The Gen-2 variant of the StarTram is supposed to be for reusable crewed capsules, intended to be low g-force, 2 to 3 g acceleration in the launch tube and an elevated exit at such high altitude (22 km) that peak aerodynamic deceleration becomes ≈ 1g. Though NASA test pilots have handled multiple times those g-forces, the low acceleration is intended to allow eligibility to the broadest spectrum of the general public.

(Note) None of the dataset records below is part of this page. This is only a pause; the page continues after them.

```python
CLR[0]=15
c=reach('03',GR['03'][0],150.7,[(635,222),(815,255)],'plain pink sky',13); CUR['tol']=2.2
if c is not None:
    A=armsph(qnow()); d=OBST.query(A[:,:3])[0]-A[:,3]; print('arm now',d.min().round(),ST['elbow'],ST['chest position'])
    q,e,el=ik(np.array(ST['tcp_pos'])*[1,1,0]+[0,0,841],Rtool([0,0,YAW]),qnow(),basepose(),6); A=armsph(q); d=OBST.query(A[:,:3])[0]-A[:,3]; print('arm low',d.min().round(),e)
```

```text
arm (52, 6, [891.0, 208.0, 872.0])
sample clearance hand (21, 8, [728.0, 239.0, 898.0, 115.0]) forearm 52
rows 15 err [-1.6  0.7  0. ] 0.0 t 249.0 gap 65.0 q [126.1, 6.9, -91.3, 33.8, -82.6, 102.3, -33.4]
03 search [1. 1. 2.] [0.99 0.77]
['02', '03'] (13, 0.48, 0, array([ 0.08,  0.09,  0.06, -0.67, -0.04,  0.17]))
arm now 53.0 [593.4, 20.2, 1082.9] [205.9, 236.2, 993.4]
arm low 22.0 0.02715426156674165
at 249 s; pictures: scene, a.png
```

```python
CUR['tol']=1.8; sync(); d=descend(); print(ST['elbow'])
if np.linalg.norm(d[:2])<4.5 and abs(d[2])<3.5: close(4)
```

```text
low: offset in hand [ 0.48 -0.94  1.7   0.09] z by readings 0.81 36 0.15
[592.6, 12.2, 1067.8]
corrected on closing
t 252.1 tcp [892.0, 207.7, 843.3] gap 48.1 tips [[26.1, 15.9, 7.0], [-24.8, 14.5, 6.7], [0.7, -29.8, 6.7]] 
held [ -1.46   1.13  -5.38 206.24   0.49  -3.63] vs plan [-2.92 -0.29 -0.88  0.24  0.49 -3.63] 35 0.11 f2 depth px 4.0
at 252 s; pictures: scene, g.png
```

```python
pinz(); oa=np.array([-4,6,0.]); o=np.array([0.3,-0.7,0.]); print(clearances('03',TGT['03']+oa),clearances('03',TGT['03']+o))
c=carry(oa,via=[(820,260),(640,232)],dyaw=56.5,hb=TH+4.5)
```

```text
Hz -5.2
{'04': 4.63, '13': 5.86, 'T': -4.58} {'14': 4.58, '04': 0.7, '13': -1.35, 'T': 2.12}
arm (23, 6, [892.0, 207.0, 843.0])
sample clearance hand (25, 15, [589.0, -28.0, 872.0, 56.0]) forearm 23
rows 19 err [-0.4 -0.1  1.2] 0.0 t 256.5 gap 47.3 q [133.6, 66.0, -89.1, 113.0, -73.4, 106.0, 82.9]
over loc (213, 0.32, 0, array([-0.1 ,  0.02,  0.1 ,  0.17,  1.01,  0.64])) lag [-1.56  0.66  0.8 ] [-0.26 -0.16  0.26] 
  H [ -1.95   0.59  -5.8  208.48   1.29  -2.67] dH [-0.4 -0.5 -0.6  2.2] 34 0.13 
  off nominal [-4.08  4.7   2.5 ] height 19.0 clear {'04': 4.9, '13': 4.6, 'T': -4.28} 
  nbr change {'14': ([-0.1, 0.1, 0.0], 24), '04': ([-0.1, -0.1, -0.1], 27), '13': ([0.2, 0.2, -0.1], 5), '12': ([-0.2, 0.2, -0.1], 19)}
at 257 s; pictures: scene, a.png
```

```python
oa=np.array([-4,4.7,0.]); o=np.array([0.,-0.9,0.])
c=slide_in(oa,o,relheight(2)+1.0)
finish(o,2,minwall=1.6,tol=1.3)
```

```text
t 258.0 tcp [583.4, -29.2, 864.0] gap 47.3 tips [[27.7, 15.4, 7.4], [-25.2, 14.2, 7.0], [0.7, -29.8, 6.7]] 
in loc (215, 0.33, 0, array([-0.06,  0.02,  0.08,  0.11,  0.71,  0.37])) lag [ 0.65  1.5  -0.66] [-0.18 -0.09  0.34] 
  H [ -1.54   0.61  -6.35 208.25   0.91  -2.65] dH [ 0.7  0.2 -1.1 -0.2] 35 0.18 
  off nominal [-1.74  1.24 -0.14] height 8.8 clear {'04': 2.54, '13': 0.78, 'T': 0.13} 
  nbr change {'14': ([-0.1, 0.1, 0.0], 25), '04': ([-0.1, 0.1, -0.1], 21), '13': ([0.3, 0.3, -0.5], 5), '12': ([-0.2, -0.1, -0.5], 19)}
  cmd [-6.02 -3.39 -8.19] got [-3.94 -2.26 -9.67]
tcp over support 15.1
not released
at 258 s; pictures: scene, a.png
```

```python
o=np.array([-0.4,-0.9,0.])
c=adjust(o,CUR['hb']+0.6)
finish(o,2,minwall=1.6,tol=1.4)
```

With such relatively slow acceleration, the Gen-2 system requires 1000 to 1500 km length. The cost for the non-elevated majority of the tube's length is estimated to be several tens of millions of dollars per kilometer, proportionately a semi-similar expense per unit length to the tunneling portion of the former Superconducting Super Collider project (originally planned to have 72 km of 5 m diameter vacuum tunnel excavated for $2 billion) or to some existing maglev train lines where Powell's Maglev 2000 system is claiming major cost-reducing further innovations. An area of Antarctica 3 km above sea level is one siting option, especially as the ice sheet is viewed as relatively easy to tunnel through.

For the elevated end portion, the design considers magnetic levitation to be relatively less expensive than alternatives for elevating a launch tube of a mass driver (tethered balloons, compressive or inflated aerospace-material megastructures).
A 280-megaamp current in ground cables creates a magnetic field of 30 Gauss strength at 22 km above sea level (somewhat less above local terrain depending on site choice), while cables on the elevated final portion of the tube carry 14 megaamps in the opposite direction, generating a repulsive force of 4 tons per meter; it is claimed that this would keep the 2-ton/meter structure strongly pressing up on its angled tethers, a tensile structure on grand scale. In the example of niobium-titanium superconductor carrying 2 × 10^{5} amps per cm^{2}, the levitated platform would have 7 cables, each 23 cm2 of conductor cross-section when including copper stabilizer.

===Generation 1.5 System (lower-velocity option)===
An alternative, Gen-1.5, would launch passenger spacecraft at 4 km/s from a mountaintop at around 6000 meters above sea level from a ≈ 270 km tunnel accelerating at ≈ 3 g.

Though construction costs would be lower than the Gen-2 version, Gen-1.5 would differ from other StarTram variants by requiring 4+ km/s to be provided by other means, like rocket propulsion. However, the non-linear nature of the rocket equation still makes the payload fraction for such a vehicle significantly greater than that of a conventional rocket unassisted by electromagnetic launch, and a vehicle with high available weight margins and safety factors should be far easier to mass-produce cheaply or make reusable with rapid turnaround than current 8 km/s rockets. Dr. Powell remarks that present launch vehicles "have many complex systems that operate near their failure point, with very limited redundancy," with extreme hardware performance relative to weight being a top driver of expense. (Fuel itself is on the order of 1% of the current costs to orbit).

Alternatively, Gen-1.5 could be combined with another non-rocket spacelaunch system, like a Momentum Exchange Tether similar to the HASTOL concept which was intended to take a 4 km/s vehicle to orbit. Because tethers are subject to highly exponential scaling, such a tether would be much easier to build using current technologies than one providing full orbital velocity by itself.

The launch tunnel length in this proposal could be reduced by accepting correspondingly larger forces on the passengers. A ≈ 50 to 80 km tunnel would generate forces of ≈ 10-15 g, which physically fit test pilots have endured successfully in centrifuge tests, but a slower acceleration with a longer tunnel would ease passenger requirements and reduce peak power draw, which in turn would decrease power conditioning expenses.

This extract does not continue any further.